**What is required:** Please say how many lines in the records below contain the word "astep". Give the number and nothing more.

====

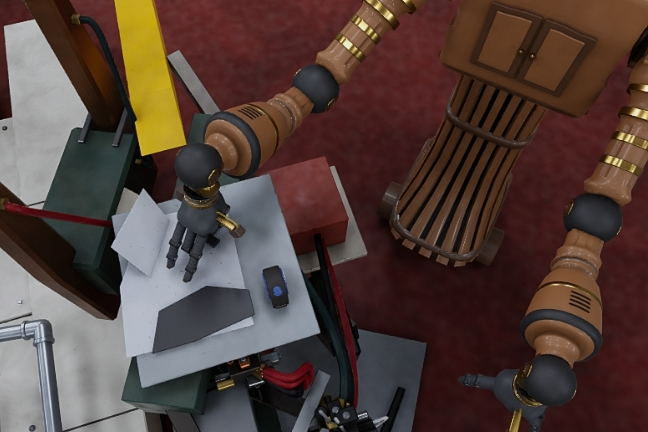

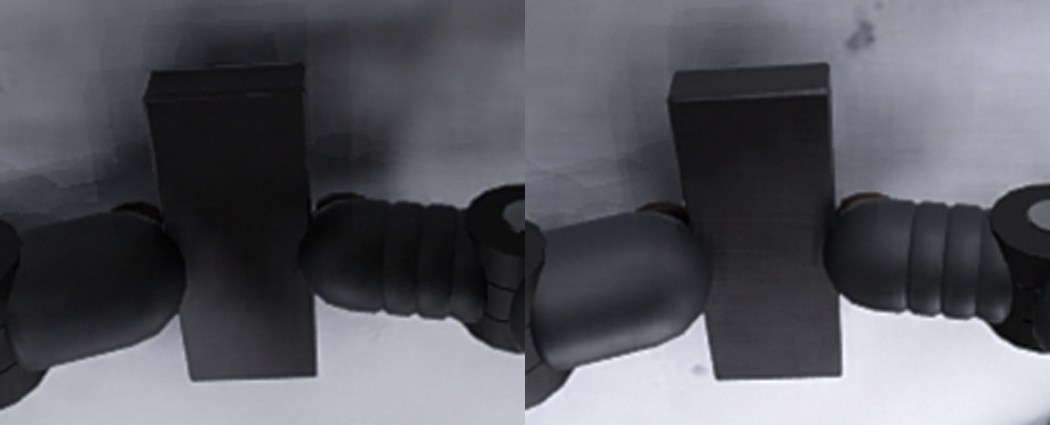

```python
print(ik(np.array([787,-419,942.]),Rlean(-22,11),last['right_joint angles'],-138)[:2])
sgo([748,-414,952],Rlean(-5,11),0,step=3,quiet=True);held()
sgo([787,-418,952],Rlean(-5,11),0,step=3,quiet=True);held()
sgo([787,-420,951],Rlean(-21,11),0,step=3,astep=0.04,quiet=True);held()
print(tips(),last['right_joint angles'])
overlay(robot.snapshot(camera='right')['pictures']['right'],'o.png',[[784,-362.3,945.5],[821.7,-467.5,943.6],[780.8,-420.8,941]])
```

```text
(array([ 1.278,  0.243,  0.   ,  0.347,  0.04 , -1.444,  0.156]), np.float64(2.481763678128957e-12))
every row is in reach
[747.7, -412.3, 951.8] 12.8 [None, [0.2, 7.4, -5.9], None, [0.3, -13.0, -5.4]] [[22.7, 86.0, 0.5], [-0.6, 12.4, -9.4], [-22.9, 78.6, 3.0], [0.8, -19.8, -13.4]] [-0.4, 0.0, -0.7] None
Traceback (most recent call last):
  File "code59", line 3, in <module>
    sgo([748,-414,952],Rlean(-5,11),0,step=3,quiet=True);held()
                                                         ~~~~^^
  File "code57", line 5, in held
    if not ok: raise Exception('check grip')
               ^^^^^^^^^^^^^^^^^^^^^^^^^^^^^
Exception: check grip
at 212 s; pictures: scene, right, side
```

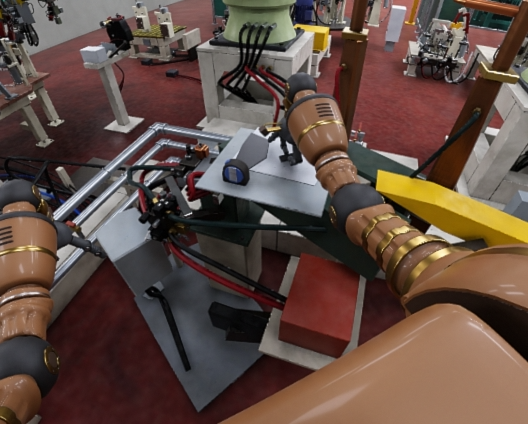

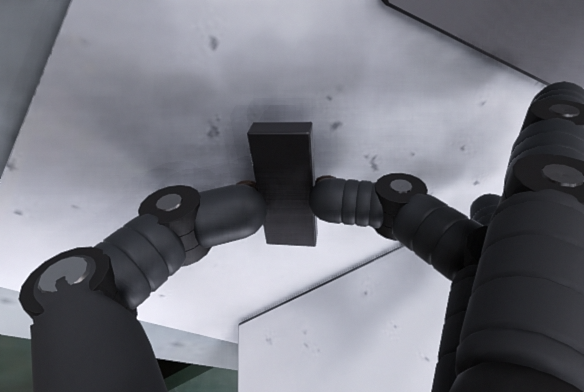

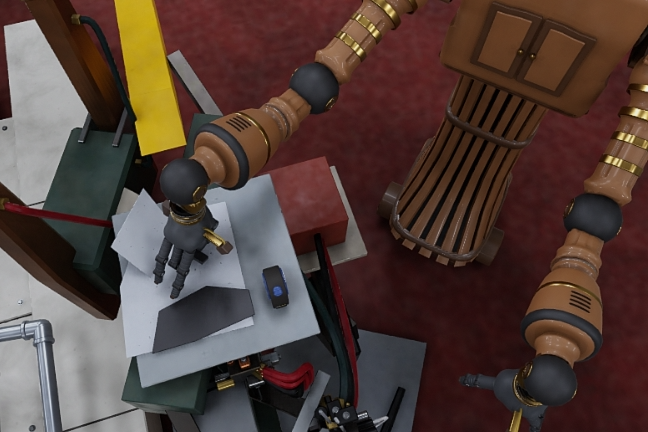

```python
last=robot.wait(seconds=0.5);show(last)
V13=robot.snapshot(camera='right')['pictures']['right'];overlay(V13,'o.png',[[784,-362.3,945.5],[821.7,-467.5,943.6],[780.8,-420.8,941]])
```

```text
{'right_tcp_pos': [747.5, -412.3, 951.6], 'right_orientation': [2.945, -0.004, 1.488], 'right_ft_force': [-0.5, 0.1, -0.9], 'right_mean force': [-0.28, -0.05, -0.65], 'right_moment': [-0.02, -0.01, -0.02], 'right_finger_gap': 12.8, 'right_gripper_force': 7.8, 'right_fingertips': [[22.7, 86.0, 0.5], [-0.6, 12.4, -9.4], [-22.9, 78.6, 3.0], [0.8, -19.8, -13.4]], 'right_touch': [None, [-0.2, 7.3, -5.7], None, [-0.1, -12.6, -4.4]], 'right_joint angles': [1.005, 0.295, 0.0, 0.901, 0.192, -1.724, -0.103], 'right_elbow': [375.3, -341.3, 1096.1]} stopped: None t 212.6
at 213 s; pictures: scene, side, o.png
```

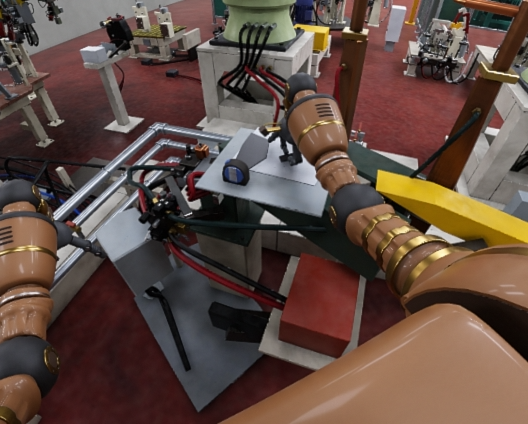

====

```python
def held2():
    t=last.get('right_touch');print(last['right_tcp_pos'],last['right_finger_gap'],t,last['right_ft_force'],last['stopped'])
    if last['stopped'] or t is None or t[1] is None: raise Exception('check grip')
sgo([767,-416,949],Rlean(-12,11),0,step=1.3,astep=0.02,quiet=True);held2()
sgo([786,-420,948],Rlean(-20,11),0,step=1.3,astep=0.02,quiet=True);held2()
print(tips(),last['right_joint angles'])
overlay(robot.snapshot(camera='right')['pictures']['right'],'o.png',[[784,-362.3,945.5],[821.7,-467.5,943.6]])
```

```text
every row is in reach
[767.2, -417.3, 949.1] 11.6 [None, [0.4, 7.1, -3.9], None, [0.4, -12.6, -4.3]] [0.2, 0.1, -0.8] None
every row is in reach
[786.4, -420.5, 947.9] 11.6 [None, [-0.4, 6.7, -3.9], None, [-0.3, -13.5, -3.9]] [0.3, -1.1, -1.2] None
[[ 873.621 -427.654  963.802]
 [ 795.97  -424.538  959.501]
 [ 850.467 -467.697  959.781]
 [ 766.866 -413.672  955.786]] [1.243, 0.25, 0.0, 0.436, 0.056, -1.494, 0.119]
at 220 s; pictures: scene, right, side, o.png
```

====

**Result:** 3